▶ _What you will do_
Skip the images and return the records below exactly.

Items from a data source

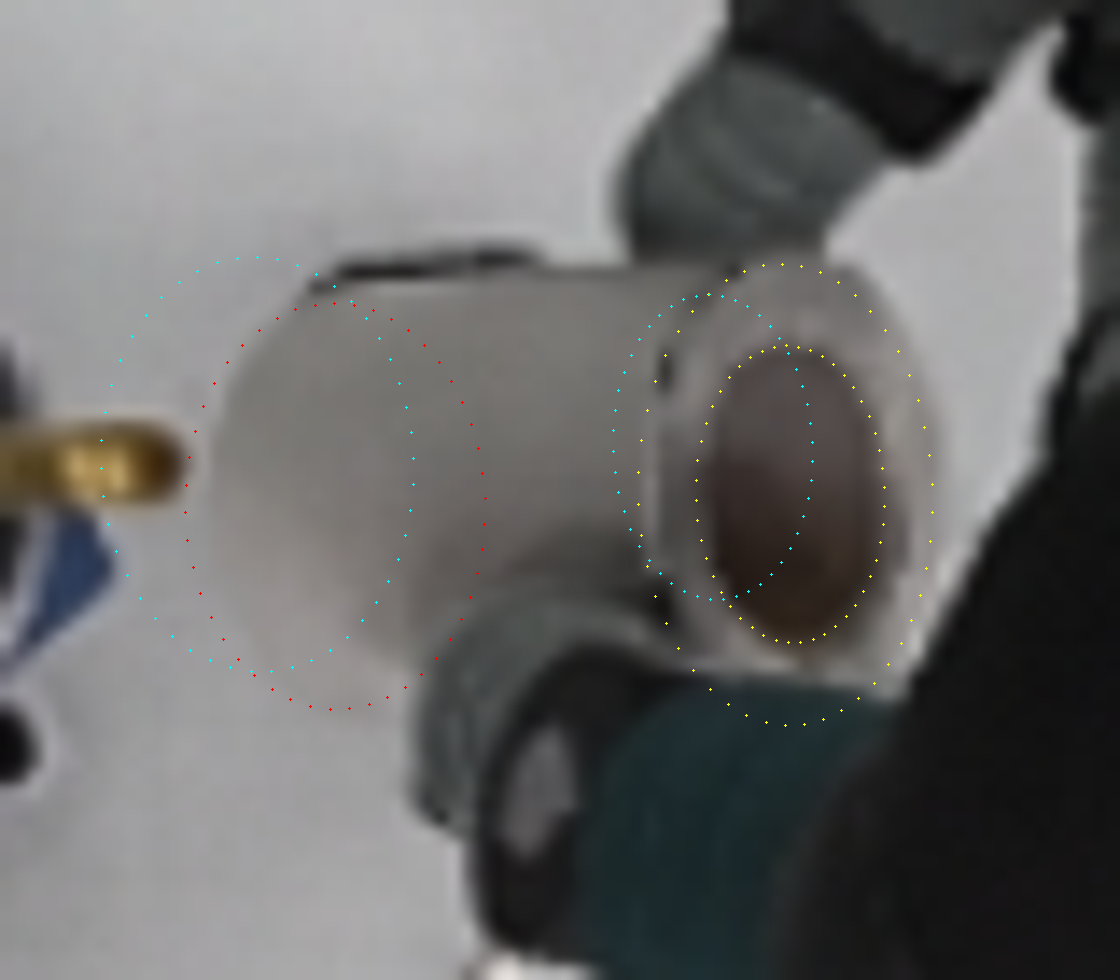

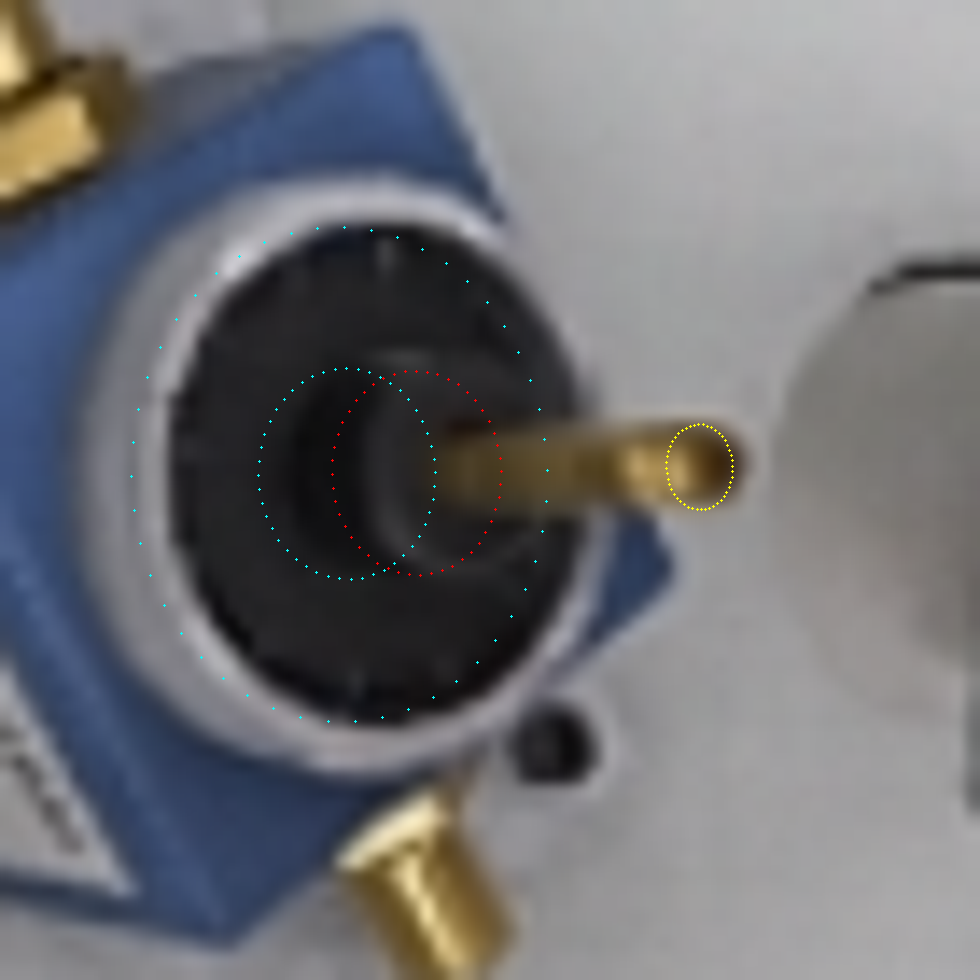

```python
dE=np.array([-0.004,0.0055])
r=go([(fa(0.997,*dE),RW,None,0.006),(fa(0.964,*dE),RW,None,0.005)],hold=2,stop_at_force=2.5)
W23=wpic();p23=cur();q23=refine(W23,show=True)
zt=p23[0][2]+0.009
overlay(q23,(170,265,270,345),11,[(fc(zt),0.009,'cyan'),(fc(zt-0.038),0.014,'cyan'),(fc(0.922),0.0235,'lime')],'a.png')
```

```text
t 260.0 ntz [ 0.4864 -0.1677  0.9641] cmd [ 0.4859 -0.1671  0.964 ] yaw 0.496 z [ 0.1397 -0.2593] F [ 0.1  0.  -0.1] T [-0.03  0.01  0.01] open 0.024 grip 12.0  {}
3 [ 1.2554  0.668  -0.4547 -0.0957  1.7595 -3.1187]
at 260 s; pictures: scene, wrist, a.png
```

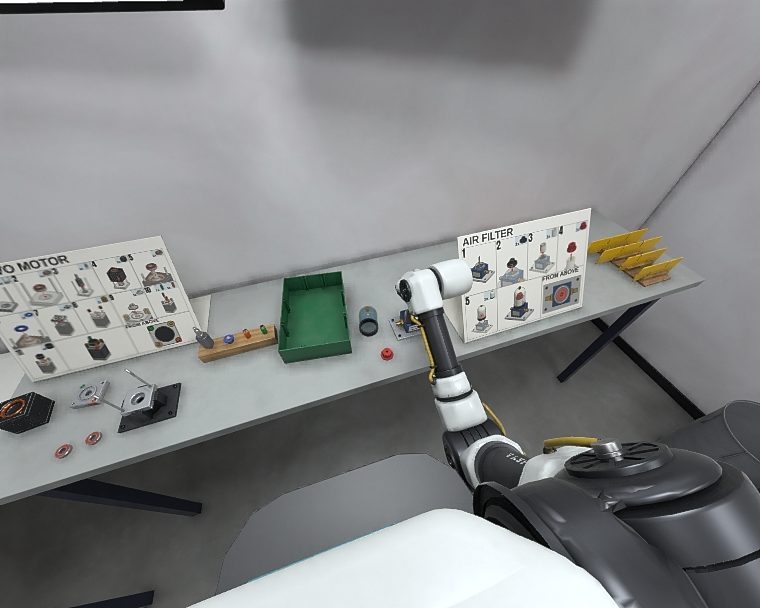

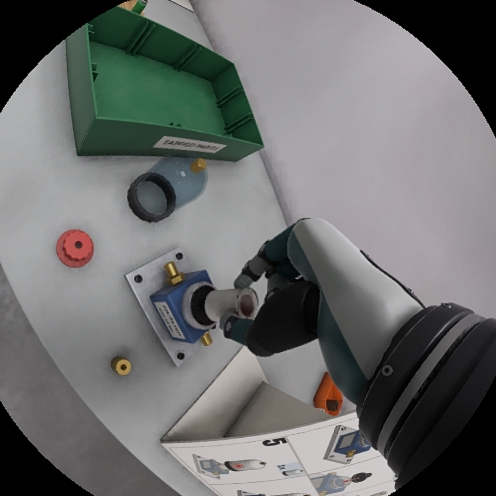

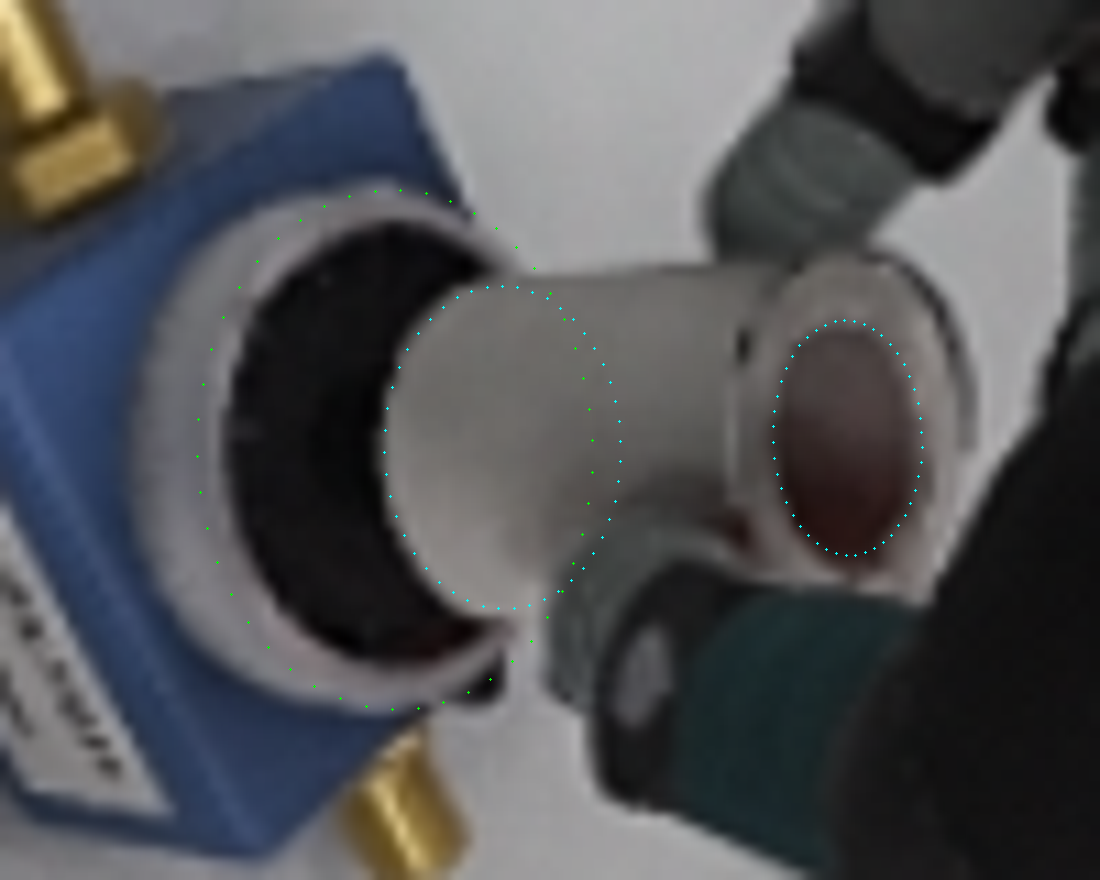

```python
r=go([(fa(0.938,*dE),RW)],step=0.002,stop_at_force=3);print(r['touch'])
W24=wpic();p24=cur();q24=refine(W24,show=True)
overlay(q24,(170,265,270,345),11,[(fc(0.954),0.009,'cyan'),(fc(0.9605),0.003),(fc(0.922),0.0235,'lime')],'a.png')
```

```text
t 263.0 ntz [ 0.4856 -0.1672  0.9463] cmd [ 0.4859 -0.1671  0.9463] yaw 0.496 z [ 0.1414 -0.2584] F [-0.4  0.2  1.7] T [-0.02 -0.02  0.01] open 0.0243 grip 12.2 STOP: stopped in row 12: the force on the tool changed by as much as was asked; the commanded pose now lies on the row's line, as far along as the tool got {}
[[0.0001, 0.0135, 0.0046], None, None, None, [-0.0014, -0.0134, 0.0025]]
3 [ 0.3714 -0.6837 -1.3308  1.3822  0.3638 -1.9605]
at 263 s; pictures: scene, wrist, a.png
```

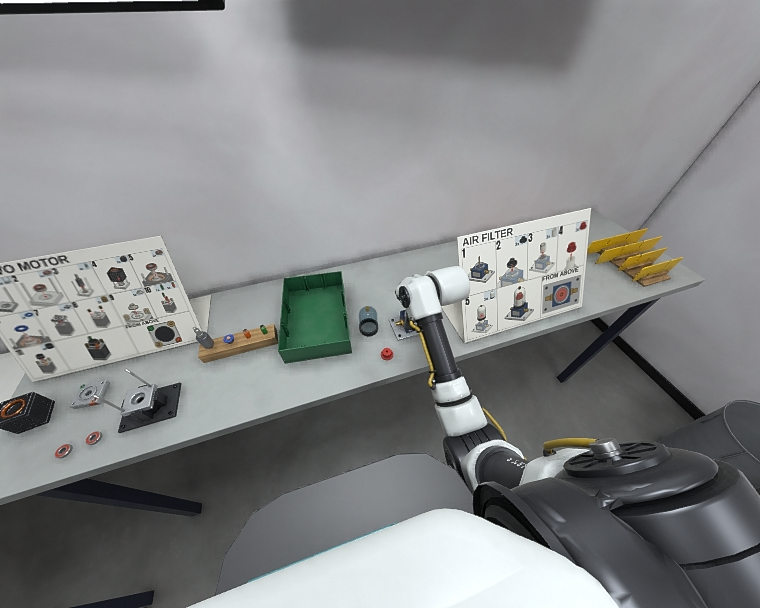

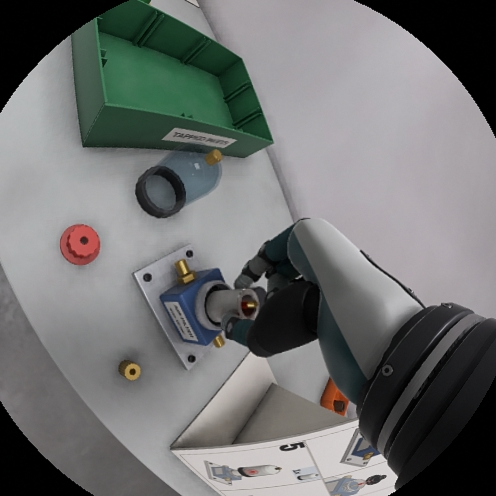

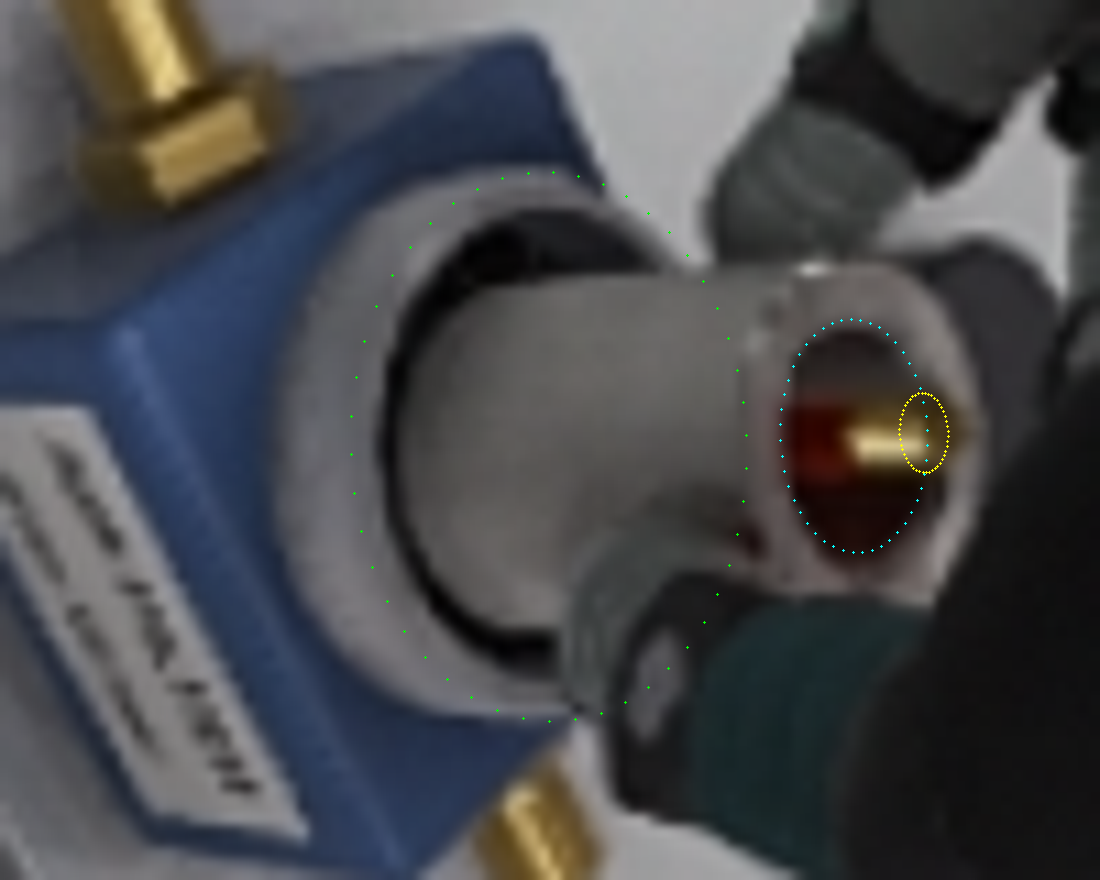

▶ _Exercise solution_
```python
dE=np.array([-0.004,0.0055])
r=go([(fa(0.997,*dE),RW,None,0.006),(fa(0.964,*dE),RW,None,0.005)],hold=2,stop_at_force=2.5)
W23=wpic();p23=cur();q23=refine(W23,show=True)
zt=p23[0][2]+0.009
overlay(q23,(170,265,270,345),11,[(fc(zt),0.009,'cyan'),(fc(zt-0.038),0.014,'cyan'),(fc(0.922),0.0235,'lime')],'a.png')
```

```text
t 260.0 ntz [ 0.4864 -0.1677  0.9641] cmd [ 0.4859 -0.1671  0.964 ] yaw 0.496 z [ 0.1397 -0.2593] F [ 0.1  0.  -0.1] T [-0.03  0.01  0.01] open 0.024 grip 12.0  {}
3 [ 1.2554  0.668  -0.4547 -0.0957  1.7595 -3.1187]
at 260 s; pictures: scene, wrist, a.png
```




```python
r=go([(fa(0.938,*dE),RW)],step=0.002,stop_at_force=3);print(r['touch'])
W24=wpic();p24=cur();q24=refine(W24,show=True)
overlay(q24,(170,265,270,345),11,[(fc(0.954),0.009,'cyan'),(fc(0.9605),0.003),(fc(0.922),0.0235,'lime')],'a.png')
```

```text
t 263.0 ntz [ 0.4856 -0.1672  0.9463] cmd [ 0.4859 -0.1671  0.9463] yaw 0.496 z [ 0.1414 -0.2584] F [-0.4  0.2  1.7] T [-0.02 -0.02  0.01] open 0.0243 grip 12.2 STOP: stopped in row 12: the force on the tool changed by as much as was asked; the commanded pose now lies on the row's line, as far along as the tool got {}
[[0.0001, 0.0135, 0.0046], None, None, None, [-0.0014, -0.0134, 0.0025]]
3 [ 0.3714 -0.6837 -1.3308  1.3822  0.3638 -1.9605]
at 263 s; pictures: scene, wrist, a.png
```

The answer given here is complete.